Using Defrost protocols and/or the associated stablecoin H2O doesn't come without risk. Before you decide to deposit your assets in the protocol or acquire the stablecoin for leverages, you should do your research and understand the risks involved.
The core Defrost protocol contracts are being audited. However, security audits do not completely eliminate smart contract risk. We urge you not to put your life savings or money you can't afford to lose into Defrost protocols.
The H2O over-collateralization mechanism is reliant upon the timely and successful liquidation of the risky vaults, that fall out of the Minumum Collateral Ratio. However, the main risks are associated with specific collateral types backing these stablecoins. If the values of the underlying collateralized asset drop too quickly, liquidation might not be enough to cover the full amount that was borrowed.
At this particular time, the liquidators may be reluctant to exercise liquidation, as the liquidation rewards may not be enough to cover the potential risks, considering the increased gas costs and conjunctions. Or the public chains are too jammed to timely process the liquidation transactions.
These cases may lead to liquidation failure and can cause the collateral not enough to back the H2O coins in circulation.

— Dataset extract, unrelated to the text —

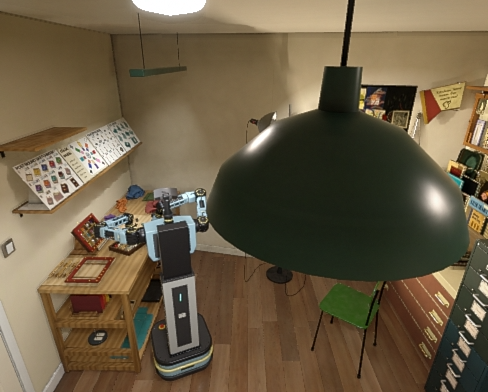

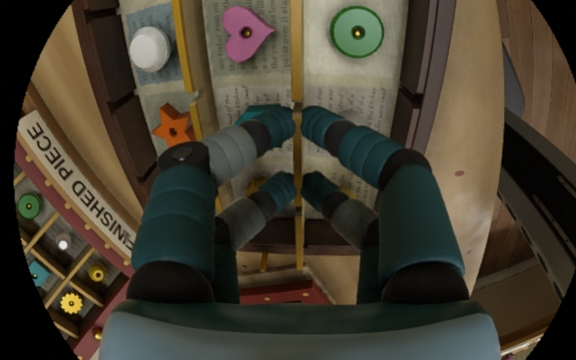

If the H2O liquidity is not deep enough, and there are not enough arbitrageurs on the market. The dramatic change of supply or demand of H2O may lead to sharp price changes in a short period of time, which make H2O away from the 1:1 USD peg.

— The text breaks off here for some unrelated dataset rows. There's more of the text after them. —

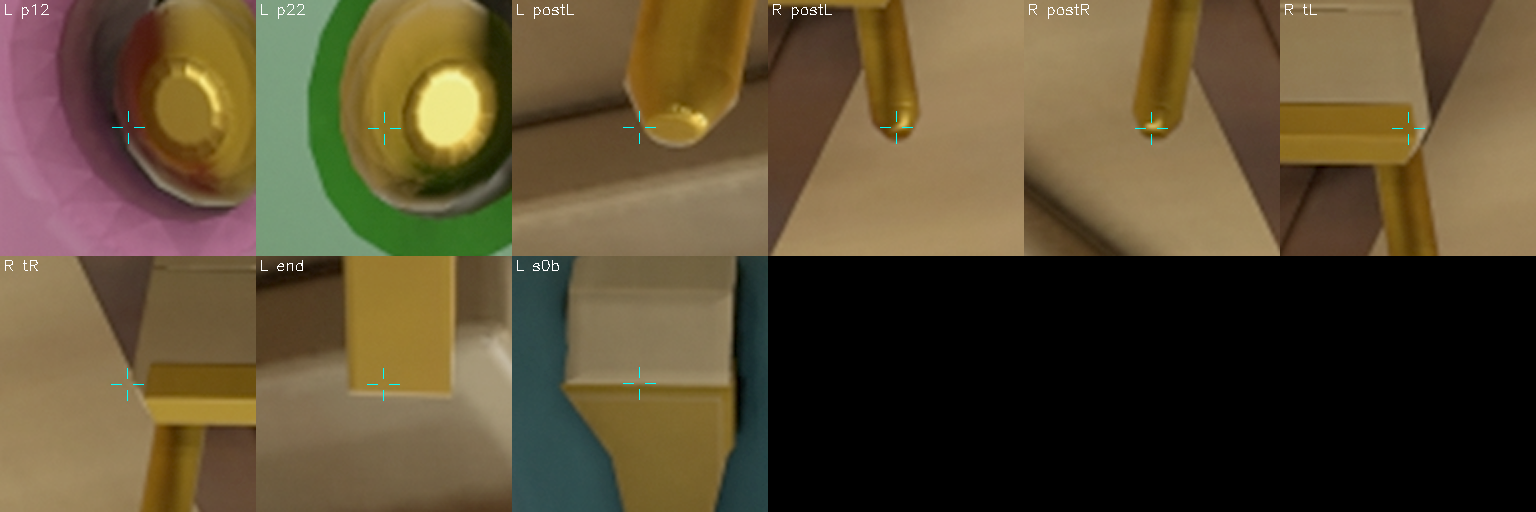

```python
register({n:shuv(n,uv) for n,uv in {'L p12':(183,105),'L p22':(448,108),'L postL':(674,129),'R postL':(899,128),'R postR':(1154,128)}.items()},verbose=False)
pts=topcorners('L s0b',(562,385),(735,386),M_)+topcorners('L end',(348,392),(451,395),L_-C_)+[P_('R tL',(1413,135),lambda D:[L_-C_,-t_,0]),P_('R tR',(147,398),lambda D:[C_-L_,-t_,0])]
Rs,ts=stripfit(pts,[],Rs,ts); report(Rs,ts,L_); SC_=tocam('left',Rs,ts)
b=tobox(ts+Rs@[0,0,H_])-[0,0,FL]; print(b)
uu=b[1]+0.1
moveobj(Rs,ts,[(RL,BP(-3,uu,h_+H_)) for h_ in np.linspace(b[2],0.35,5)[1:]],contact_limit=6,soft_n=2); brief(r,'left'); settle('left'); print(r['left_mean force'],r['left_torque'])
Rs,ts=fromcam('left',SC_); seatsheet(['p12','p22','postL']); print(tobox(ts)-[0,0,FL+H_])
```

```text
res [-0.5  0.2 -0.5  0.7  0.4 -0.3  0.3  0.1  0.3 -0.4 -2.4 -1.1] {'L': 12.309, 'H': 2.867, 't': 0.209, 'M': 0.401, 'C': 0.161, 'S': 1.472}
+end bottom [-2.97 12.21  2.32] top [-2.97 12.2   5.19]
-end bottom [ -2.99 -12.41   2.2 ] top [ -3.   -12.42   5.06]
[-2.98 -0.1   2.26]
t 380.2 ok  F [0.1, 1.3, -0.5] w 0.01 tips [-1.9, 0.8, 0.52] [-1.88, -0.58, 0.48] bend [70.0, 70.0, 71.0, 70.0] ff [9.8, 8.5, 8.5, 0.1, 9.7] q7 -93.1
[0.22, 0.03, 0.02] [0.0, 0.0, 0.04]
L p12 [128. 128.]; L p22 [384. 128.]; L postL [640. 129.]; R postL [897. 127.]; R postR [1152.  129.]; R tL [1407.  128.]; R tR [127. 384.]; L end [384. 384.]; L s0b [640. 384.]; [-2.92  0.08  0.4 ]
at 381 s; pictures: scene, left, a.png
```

Stability Fee Rate and Savings Rate are monetary tools to adjust the supply and demand of H2O. However, if these tools are not adjusted timely or poor adjustments are made, H2O may further drift away from the peg. It may cause FUD to the Defrost Protocol and lead to the market run.
Defrost Protocols enable users to stake collaterals for minting H2O. The collaterals can be LP tokens or various pool tokens from other DeFi protocols. Due to the composable nature of Defrost protocols, they are built with smart contracts interacting with one another in some form. The operation relies upon the stability of the integrated DeFi Protocols and cross-chain mechanisms. Smart contract failure in one of the core components could cause a ripple effect throughout the Defrost Protocols.
This means that smart contract failure on the base layers could lead to loss of funds in the protocols or applications that are built at the higher layers, like Defrost Protocols.